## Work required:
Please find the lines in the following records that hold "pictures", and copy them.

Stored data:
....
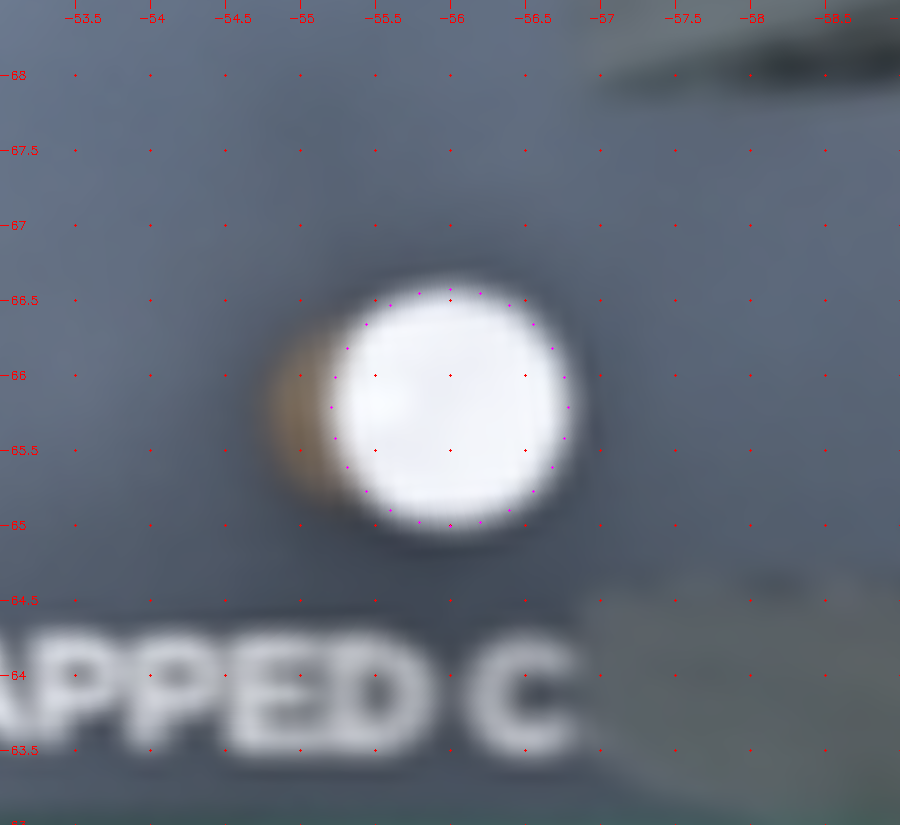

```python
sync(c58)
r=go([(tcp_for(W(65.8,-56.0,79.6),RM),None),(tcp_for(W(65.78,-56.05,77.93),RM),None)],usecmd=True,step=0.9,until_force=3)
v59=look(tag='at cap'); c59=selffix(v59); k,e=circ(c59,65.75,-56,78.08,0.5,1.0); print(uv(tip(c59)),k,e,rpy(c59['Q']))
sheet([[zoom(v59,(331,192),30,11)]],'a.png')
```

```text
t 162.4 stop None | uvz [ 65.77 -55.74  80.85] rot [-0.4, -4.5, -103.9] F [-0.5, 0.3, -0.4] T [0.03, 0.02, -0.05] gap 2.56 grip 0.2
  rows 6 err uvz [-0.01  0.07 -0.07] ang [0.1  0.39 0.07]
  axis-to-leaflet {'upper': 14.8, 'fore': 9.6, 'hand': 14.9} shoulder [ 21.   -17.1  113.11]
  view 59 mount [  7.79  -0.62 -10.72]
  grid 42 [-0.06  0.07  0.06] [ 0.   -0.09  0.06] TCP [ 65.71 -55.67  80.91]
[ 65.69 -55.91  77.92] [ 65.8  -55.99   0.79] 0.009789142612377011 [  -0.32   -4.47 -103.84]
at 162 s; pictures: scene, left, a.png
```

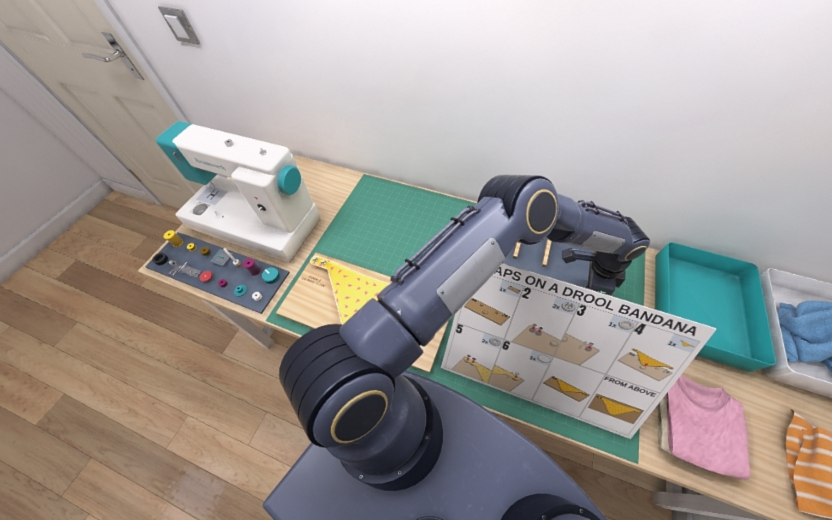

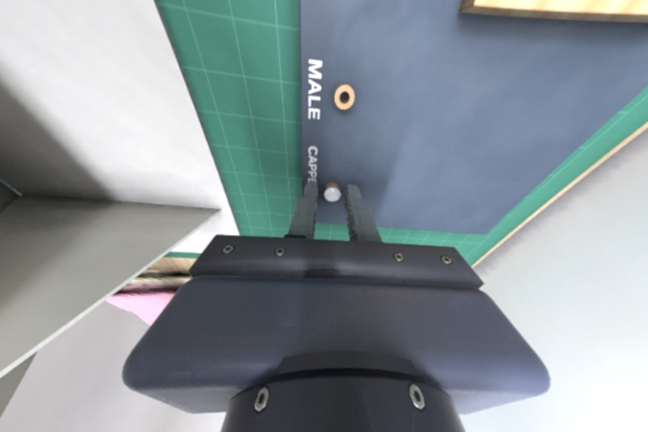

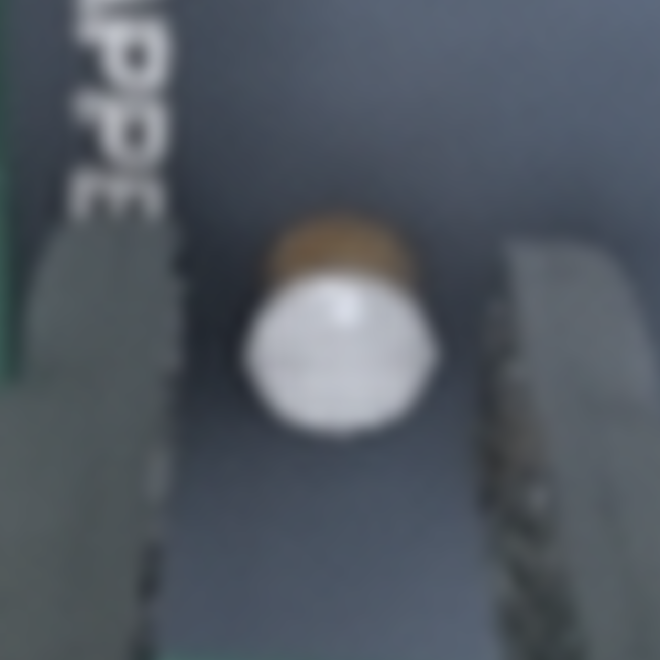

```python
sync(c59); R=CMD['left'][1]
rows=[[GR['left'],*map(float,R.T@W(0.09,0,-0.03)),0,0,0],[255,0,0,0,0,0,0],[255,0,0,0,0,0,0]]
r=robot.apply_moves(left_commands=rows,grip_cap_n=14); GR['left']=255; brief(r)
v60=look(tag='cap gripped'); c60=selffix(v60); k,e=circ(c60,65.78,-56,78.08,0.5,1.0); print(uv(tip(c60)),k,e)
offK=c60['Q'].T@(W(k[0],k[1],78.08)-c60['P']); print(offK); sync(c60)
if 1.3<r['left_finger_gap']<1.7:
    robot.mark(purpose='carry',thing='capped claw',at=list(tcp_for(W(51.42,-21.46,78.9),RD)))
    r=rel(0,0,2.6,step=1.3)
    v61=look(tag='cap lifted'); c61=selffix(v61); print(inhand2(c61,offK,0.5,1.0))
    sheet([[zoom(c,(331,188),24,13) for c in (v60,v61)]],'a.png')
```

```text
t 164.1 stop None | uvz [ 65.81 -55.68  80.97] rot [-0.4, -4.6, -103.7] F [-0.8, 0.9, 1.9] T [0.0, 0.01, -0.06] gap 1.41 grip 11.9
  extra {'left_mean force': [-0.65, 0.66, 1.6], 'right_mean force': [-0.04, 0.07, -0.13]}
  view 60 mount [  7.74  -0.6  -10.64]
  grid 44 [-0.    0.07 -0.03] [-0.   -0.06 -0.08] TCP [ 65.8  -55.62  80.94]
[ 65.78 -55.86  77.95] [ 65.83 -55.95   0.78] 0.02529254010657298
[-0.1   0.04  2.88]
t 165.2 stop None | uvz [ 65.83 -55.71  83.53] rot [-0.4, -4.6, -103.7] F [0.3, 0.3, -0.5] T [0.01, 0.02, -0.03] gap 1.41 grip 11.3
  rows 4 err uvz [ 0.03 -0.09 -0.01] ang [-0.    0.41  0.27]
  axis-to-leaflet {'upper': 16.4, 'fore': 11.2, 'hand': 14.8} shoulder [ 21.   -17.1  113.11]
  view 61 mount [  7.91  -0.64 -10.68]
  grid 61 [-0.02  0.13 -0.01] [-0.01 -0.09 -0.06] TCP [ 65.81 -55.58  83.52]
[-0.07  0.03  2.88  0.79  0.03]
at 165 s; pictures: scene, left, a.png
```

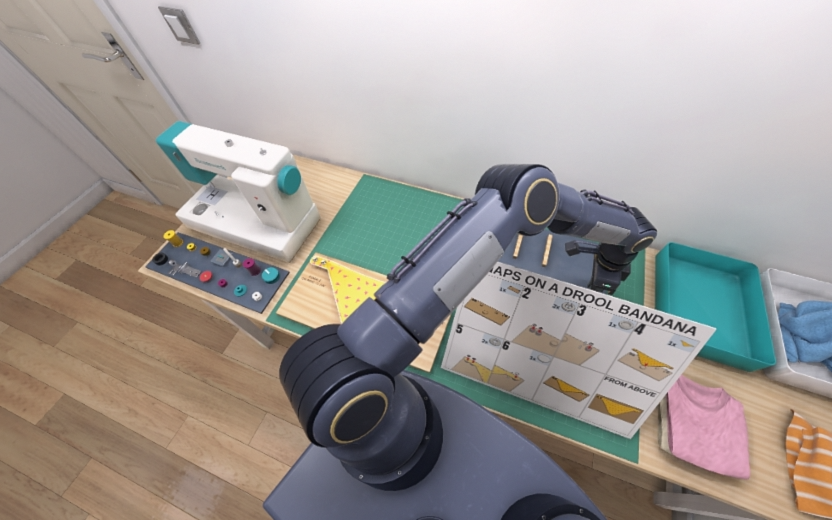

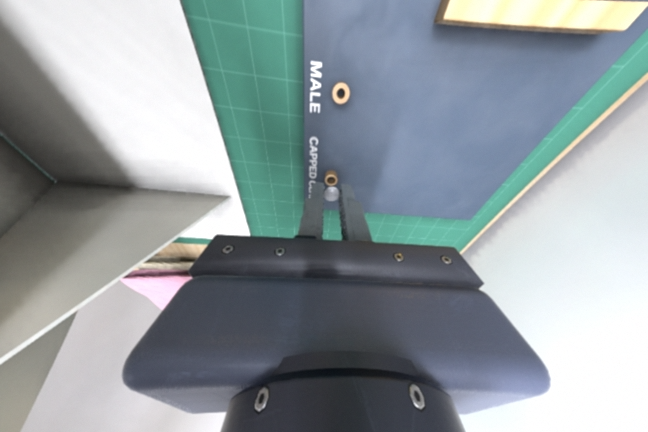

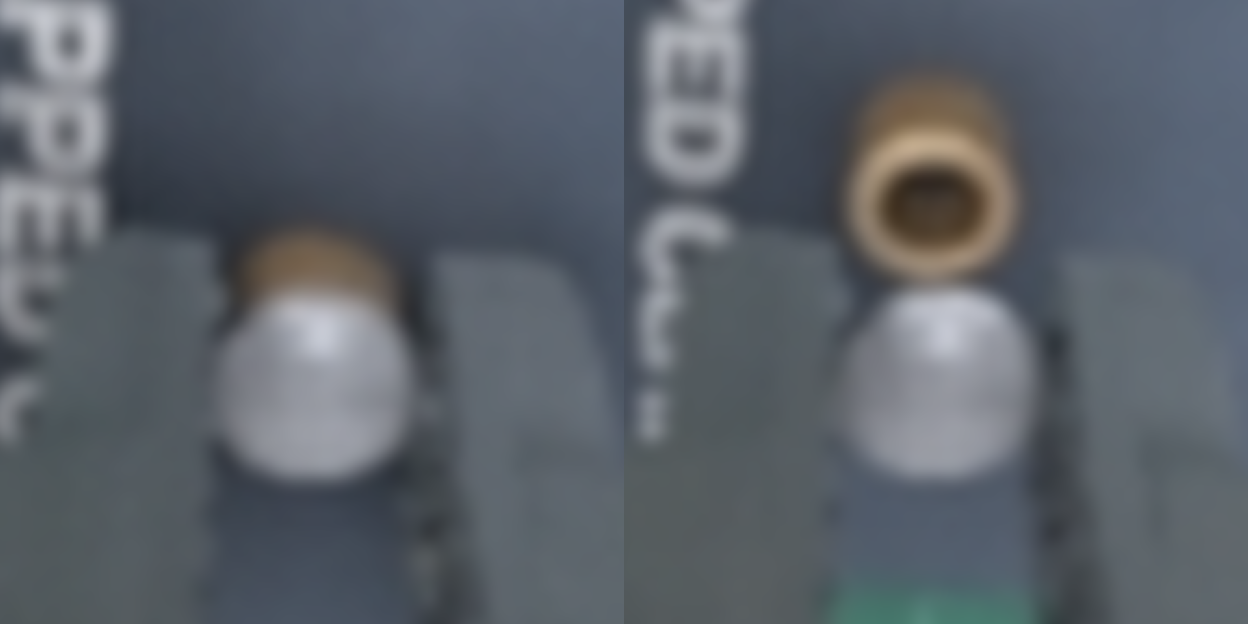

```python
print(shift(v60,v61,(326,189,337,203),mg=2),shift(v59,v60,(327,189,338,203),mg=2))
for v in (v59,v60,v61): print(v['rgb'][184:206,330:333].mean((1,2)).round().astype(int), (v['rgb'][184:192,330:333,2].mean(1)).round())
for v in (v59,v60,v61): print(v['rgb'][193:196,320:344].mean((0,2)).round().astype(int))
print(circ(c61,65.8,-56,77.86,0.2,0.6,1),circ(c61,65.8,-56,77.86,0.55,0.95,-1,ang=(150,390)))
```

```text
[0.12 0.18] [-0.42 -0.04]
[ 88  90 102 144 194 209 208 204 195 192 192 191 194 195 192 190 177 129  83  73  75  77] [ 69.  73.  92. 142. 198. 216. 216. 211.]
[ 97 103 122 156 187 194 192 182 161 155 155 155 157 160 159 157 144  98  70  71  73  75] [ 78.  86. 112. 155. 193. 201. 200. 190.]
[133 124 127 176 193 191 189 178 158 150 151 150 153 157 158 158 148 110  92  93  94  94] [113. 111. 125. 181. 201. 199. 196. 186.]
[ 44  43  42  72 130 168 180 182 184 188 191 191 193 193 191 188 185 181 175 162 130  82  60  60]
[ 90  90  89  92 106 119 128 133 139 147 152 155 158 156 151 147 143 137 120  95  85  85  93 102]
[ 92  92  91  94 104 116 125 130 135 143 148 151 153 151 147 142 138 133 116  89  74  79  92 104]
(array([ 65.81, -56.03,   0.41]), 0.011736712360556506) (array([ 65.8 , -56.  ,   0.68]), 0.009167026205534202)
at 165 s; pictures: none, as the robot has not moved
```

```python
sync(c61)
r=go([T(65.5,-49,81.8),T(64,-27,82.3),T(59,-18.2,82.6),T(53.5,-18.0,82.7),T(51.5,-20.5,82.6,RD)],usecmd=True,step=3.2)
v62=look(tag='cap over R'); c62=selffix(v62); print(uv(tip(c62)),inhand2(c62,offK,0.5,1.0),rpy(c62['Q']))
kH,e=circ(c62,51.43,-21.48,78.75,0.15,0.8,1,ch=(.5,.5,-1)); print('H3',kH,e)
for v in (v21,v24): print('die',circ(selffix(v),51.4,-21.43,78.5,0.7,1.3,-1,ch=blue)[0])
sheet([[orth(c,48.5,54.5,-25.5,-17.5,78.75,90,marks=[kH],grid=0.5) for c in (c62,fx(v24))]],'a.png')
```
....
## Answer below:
at 162 s; pictures: scene, left, a.png
at 165 s; pictures: scene, left, a.png
at 165 s; pictures: none, as the robot has not moved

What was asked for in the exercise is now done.